Lydia era atractiva, había creído eso desde que la vi, pero implicar que tenía algún tipo de relación con la chiquilla nórdica que tantos problemas me había causado y con la que sólo había convivido por un par de días, resultaba irrisorio.
—No era nadie importante —contesté, tajante, levantándome de mi sitio con una camisa y pantalones limpios colgando del antebrazo—. ¿Quieres largarte ya? Necesito asearme.
Onmund torció una sonrisa al advertir la barra de jabón que puse junto a la vasija con agua y la esponja sobre la mesilla aledaña a la cama antes de empezar a quitarme una a una las capas de ropa.
—Está bien —dijo, al ponerse de pie desde la silla en el cuarto en la que descansaba; pero desde luego que no iba a dejar el tema tan fácilmente—. El posadero dijo que la chica estaba herida, ¿qué pasó antes de eso?
—Bandidos. —contesté sin muchos rodeos y sin dar más detalles, tal y como aquel día.
Onmund dio un asentimiento, alargando la mano hacia la puerta para abrirla y retirarse:
—Ya veo —masculló, rendido ante mi apatía—. Que descanses, Aszel. Nos vemos por la mañana.
—Partiremos temprano.

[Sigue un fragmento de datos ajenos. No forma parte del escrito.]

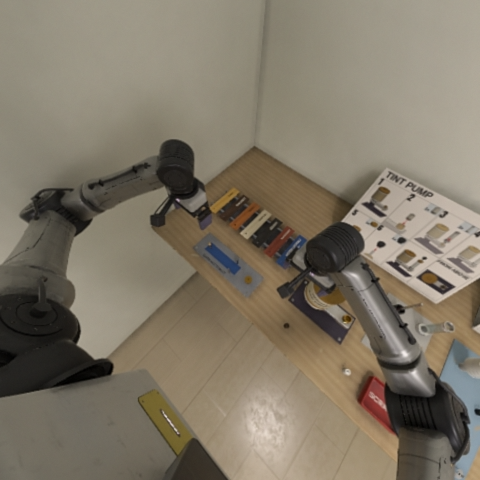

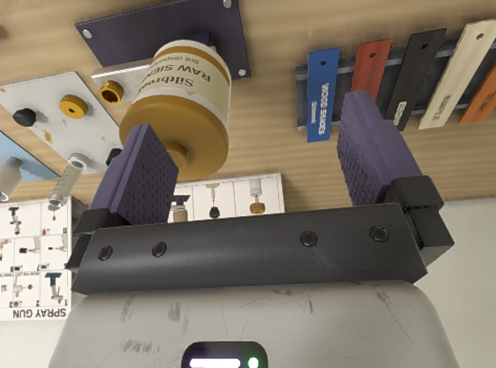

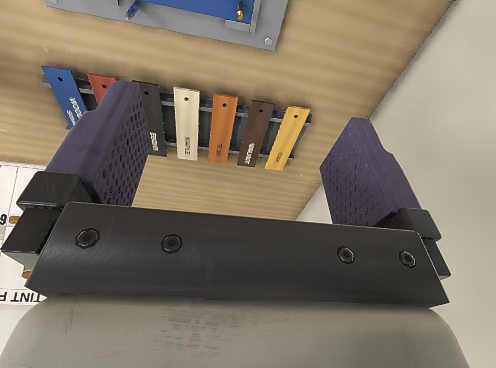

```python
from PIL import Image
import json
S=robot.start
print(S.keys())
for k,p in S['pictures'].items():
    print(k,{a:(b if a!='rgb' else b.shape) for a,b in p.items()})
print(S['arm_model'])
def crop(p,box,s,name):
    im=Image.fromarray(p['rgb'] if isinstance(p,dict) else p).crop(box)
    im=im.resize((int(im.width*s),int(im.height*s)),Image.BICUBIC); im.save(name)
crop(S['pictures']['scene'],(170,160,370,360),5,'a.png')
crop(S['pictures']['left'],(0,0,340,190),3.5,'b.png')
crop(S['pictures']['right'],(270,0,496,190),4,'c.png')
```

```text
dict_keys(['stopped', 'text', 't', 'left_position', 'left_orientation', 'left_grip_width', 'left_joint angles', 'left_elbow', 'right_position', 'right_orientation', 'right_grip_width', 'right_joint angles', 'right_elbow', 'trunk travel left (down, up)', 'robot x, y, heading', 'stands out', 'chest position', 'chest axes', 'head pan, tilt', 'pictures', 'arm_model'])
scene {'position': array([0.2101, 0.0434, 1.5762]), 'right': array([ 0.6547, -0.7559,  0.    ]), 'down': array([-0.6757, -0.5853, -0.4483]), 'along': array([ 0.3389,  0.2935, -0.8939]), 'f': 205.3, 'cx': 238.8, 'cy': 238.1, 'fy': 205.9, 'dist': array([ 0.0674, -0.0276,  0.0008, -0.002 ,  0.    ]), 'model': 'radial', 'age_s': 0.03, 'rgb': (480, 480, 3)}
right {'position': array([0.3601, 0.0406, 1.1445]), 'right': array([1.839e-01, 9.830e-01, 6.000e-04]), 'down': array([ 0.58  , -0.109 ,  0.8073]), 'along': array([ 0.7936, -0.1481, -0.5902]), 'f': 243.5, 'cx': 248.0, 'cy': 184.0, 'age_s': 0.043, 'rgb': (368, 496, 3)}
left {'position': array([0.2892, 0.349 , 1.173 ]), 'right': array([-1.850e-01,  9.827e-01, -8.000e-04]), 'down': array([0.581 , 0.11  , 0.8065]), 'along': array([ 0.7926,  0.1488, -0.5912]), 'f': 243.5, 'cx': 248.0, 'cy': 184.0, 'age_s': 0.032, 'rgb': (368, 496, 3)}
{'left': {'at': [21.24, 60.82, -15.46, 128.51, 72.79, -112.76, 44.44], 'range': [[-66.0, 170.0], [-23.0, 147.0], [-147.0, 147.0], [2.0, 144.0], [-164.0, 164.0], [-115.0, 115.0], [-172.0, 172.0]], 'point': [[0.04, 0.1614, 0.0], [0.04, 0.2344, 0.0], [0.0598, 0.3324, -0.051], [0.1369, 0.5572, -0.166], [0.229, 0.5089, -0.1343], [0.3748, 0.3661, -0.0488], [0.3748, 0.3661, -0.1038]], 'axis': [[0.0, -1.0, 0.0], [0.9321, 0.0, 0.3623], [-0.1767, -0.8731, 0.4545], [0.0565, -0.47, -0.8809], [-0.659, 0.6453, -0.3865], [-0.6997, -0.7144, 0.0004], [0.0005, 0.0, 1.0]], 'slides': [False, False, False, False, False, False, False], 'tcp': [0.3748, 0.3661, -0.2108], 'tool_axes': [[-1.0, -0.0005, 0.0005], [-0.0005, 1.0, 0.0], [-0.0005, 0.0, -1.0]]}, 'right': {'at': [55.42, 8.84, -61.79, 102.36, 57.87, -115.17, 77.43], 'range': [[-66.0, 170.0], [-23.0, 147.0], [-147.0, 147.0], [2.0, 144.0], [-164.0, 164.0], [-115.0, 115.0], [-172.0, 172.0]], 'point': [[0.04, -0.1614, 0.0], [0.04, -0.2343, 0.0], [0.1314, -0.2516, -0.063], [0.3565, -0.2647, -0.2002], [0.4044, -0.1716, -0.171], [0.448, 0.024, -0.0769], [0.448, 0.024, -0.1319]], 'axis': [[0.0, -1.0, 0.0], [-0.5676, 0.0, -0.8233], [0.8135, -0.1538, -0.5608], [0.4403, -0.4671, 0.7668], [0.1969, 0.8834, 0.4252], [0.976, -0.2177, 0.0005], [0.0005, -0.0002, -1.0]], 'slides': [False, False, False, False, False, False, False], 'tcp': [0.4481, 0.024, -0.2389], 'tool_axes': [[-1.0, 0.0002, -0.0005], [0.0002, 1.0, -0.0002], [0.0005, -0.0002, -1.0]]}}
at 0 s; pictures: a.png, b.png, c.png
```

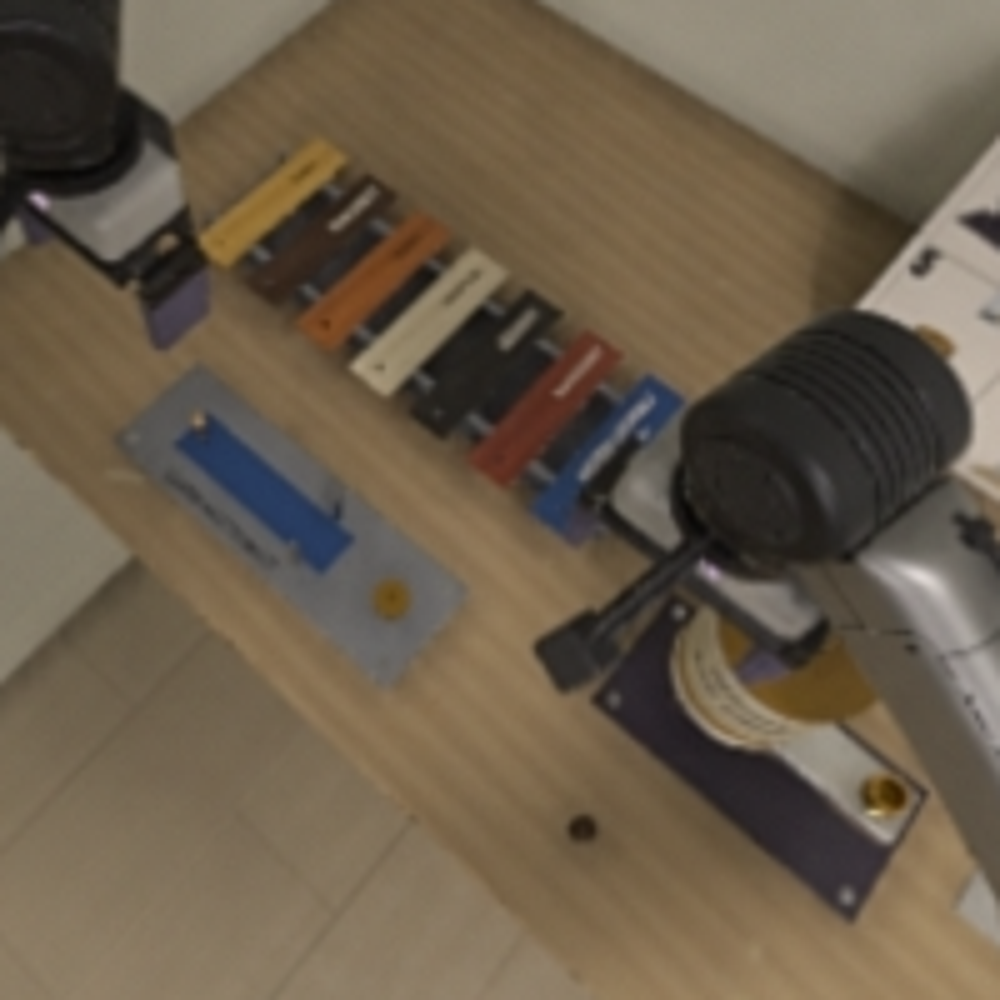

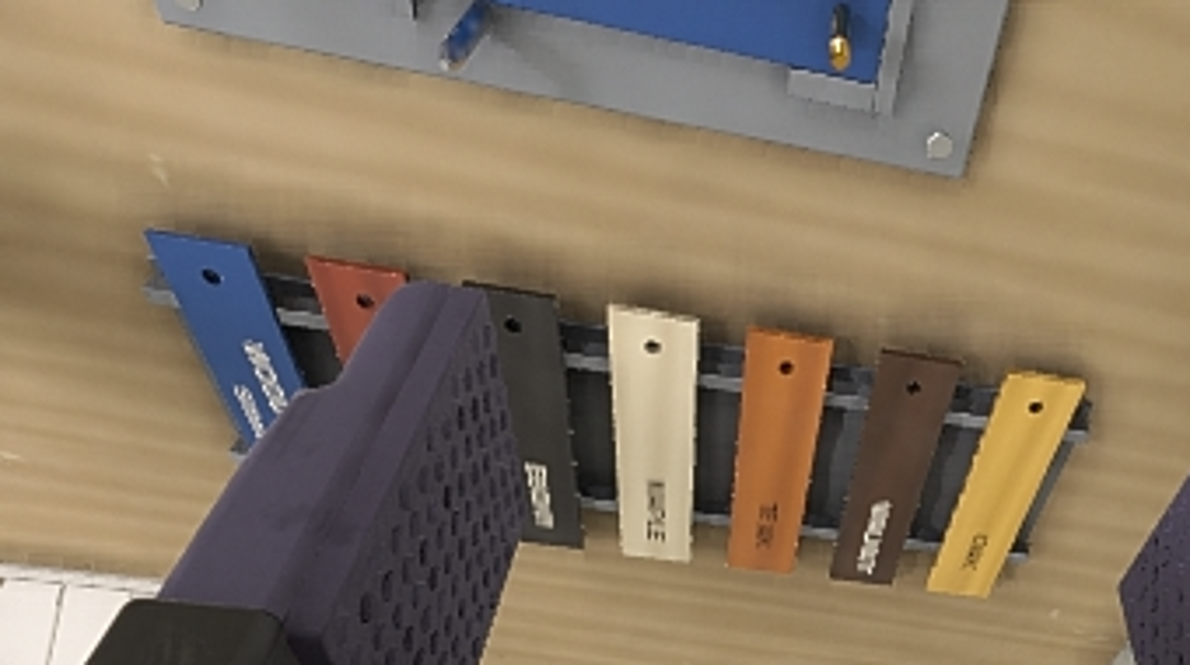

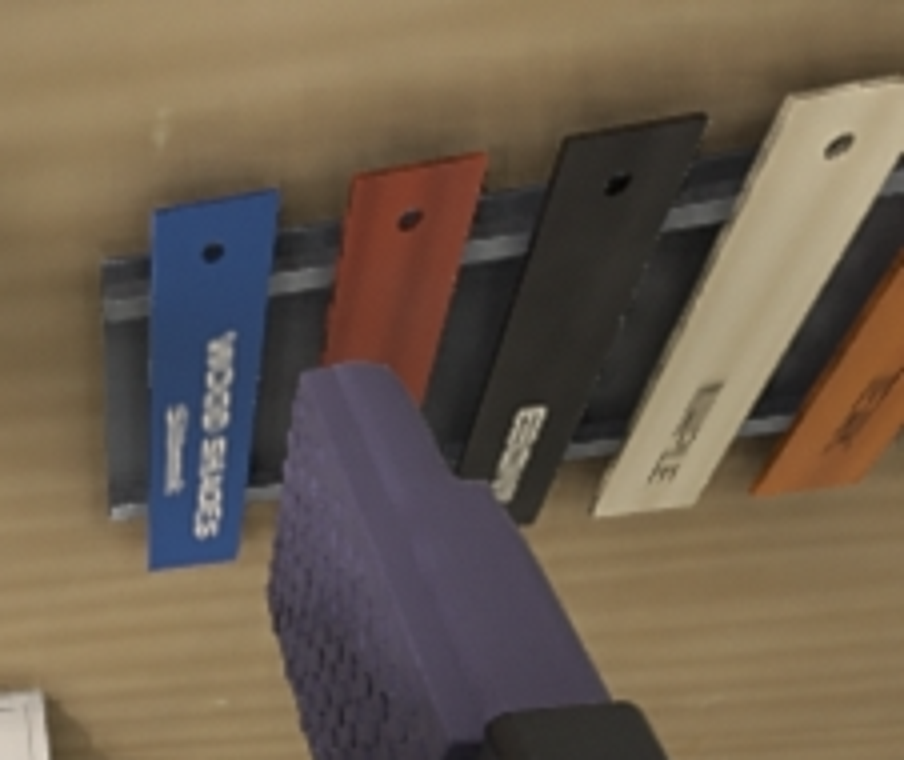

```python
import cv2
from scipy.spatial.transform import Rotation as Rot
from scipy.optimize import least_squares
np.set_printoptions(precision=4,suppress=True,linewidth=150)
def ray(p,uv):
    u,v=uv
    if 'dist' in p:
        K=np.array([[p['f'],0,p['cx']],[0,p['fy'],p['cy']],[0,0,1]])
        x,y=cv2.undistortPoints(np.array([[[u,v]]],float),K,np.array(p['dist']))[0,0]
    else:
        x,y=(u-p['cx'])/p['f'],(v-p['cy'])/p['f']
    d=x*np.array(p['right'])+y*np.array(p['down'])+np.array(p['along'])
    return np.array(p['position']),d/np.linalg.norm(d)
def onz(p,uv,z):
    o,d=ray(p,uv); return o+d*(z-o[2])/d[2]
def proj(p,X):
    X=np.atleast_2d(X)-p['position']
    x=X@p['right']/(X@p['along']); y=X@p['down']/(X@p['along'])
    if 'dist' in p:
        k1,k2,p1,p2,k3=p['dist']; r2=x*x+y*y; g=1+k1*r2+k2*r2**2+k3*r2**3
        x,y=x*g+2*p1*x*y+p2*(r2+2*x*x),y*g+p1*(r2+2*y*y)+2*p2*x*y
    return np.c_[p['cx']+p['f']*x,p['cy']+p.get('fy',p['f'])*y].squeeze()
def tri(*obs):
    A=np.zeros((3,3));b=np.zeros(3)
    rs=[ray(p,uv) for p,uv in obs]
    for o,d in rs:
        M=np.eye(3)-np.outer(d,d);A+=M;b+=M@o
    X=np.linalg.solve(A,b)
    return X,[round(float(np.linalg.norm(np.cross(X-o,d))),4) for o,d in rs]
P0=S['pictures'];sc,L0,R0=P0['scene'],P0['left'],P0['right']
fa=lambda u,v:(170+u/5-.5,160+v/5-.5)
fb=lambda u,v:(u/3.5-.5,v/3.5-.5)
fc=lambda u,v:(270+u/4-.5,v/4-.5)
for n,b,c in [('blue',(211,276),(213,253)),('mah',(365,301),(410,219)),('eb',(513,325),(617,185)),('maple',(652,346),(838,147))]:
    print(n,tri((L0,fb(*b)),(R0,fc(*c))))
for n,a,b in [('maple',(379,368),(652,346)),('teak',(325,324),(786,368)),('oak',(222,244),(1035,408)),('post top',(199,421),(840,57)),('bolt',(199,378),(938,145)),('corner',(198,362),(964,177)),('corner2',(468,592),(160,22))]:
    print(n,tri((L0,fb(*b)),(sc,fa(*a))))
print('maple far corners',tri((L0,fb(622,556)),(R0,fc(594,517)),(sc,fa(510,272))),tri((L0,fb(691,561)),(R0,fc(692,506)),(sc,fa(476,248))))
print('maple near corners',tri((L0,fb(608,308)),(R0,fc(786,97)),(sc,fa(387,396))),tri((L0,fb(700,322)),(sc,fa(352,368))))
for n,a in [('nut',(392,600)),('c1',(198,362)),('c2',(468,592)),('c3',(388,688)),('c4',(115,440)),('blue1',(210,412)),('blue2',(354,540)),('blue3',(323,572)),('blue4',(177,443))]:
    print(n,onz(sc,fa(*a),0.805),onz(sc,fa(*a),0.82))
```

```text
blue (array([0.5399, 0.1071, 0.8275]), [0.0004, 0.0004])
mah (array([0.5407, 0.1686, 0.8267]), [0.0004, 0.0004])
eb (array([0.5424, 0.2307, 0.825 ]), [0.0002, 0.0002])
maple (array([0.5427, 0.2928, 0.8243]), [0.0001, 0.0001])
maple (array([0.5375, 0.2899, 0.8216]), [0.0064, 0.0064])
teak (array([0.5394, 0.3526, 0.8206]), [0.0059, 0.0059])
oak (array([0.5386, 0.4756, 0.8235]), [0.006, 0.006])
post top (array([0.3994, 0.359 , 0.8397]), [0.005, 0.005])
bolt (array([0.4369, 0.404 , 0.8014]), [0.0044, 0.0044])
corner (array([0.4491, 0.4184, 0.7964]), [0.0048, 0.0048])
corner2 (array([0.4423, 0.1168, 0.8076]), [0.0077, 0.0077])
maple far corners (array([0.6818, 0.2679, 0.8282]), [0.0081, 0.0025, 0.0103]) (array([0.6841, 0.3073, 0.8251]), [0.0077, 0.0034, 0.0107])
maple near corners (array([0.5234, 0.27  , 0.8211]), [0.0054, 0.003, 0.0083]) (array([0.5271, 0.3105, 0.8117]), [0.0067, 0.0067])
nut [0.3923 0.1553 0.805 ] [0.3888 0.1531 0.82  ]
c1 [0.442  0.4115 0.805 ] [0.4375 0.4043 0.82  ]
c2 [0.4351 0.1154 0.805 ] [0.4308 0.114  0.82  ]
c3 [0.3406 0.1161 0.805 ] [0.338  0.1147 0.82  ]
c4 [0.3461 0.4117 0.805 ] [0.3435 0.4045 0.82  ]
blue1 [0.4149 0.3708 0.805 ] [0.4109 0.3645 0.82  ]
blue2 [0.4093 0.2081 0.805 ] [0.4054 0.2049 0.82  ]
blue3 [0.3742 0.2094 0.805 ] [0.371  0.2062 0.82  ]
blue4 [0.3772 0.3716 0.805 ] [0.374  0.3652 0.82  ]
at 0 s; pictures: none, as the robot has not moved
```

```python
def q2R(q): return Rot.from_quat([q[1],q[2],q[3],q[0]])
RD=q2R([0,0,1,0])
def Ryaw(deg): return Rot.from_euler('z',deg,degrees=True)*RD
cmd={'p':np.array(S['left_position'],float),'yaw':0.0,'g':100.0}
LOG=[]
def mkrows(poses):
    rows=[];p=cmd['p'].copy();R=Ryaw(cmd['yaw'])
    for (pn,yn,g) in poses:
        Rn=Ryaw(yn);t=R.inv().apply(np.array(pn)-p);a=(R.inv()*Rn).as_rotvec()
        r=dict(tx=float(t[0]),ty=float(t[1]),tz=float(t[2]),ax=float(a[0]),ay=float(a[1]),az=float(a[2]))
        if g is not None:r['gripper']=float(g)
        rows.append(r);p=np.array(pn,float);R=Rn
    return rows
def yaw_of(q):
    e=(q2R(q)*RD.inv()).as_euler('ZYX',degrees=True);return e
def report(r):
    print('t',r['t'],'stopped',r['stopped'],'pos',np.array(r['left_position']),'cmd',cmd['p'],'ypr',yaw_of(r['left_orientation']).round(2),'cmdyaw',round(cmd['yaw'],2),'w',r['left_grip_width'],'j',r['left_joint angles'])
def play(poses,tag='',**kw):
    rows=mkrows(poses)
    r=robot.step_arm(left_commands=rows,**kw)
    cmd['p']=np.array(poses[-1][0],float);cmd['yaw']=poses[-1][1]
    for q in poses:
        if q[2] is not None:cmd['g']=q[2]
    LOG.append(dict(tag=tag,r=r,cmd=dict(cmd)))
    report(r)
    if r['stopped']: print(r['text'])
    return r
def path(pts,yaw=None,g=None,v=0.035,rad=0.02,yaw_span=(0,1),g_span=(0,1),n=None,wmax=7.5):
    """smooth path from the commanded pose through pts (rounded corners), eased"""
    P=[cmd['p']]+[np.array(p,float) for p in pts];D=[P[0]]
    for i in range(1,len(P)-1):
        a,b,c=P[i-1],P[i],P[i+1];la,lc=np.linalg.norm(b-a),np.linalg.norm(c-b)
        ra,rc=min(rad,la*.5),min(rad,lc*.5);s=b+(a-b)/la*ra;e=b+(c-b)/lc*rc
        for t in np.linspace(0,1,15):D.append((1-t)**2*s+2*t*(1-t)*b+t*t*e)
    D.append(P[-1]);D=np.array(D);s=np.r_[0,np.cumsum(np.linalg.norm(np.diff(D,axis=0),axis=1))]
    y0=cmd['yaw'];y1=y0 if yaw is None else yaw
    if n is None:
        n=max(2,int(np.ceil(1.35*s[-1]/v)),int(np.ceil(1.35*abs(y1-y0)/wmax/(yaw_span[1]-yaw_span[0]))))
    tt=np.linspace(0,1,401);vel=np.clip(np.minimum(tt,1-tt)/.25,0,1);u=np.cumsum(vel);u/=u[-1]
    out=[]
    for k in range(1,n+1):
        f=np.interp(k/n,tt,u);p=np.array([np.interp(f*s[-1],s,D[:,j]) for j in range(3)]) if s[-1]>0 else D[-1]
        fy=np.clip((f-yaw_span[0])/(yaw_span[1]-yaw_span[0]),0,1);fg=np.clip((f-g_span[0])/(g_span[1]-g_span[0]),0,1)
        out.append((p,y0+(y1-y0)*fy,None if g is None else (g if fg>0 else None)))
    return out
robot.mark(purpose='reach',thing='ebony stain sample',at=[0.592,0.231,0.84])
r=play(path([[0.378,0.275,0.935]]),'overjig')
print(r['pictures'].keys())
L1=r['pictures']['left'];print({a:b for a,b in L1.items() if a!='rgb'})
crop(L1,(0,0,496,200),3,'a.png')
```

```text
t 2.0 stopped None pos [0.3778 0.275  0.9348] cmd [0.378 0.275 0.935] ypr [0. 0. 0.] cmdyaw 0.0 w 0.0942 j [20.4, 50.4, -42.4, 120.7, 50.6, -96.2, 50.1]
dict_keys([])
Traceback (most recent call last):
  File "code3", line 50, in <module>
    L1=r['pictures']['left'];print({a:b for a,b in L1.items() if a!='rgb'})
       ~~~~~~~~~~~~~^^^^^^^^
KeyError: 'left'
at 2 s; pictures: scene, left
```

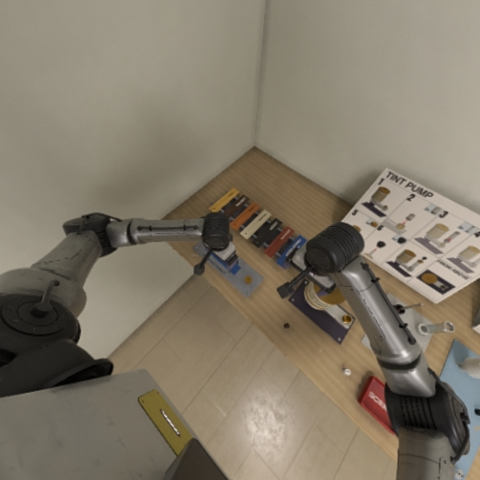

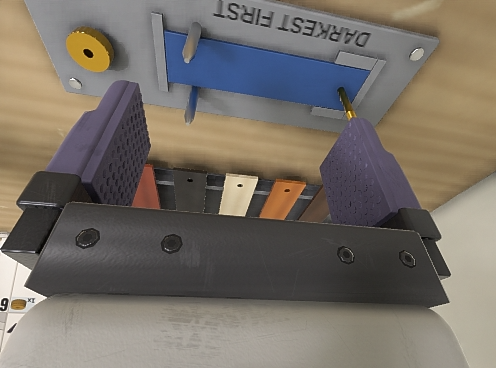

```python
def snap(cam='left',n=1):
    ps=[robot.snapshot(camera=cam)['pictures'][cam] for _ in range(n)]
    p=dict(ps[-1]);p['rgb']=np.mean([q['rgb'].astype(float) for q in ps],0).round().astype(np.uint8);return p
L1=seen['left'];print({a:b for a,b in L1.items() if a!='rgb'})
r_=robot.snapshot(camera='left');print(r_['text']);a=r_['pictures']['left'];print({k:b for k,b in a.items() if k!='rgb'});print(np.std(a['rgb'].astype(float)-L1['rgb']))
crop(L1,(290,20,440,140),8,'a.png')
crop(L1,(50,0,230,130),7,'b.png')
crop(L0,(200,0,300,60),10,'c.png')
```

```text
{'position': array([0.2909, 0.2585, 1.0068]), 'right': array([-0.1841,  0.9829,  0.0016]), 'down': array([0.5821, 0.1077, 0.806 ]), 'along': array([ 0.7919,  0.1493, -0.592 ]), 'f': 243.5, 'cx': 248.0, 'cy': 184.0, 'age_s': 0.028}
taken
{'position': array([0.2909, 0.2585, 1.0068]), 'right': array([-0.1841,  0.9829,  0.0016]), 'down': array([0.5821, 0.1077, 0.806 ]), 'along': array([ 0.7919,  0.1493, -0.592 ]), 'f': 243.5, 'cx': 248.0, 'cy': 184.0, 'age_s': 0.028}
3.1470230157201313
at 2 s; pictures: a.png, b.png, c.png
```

Si no te levantas, me iré sin ti.
Cuando Onmund se retiró, exhalando por la nariz algo parecido a una suave risa, la habitación quedó en silencio y puse el seguro de la puerta que cerró tras de sí antes de quitarme las últimas prendas.
El agua de la vasija estaba tibia cuando humedecí con ella la esponja y luego la usé para enjabonarme por completo, tallándome con fuerza. El agua enfriándose sobre mi piel me hizo tiritar de frío, pero lo ignoré y me aseé lo mejor que pude.
Camino aquí me había adaptado a muchas cosas con las que nunca había tenido que lidiar antes en mi vida. Las bajas temperaturas, la comida seca y fría, el trato directo con la gente, los animales salvajes, el mal tiempo... Pero si había algo a lo que nunca, jamás me iba a poder acostumbrar, era a la suciedad. Aun cuando las noches de Hibernalia eran despiadadamente heladas, procuraba lavarme de pies a cabeza con regularidad. Extrañaba poder meterme en una bañera llena de agua caliente y el suave aroma de los aceites y jabones finos. Formar parte de la corte de la nobleza, aunque sólo fuera en la posición de aprendiz del mago de esta, implicaba mantener pulcritud en todos los aspectos. Nunca había poseído demasiada labia o modales particularmente cuidados, pero la higiene era algo que se había arraigado en mí de forma irrevocable.
Ya limpio y habiendo cambiado mis prendas, me acosté a dormir.
Todavía teníamos un largo camino por delante; y lo que nos aguardara al frente era otro misterio para el cual ya no me quedaban energías ese día.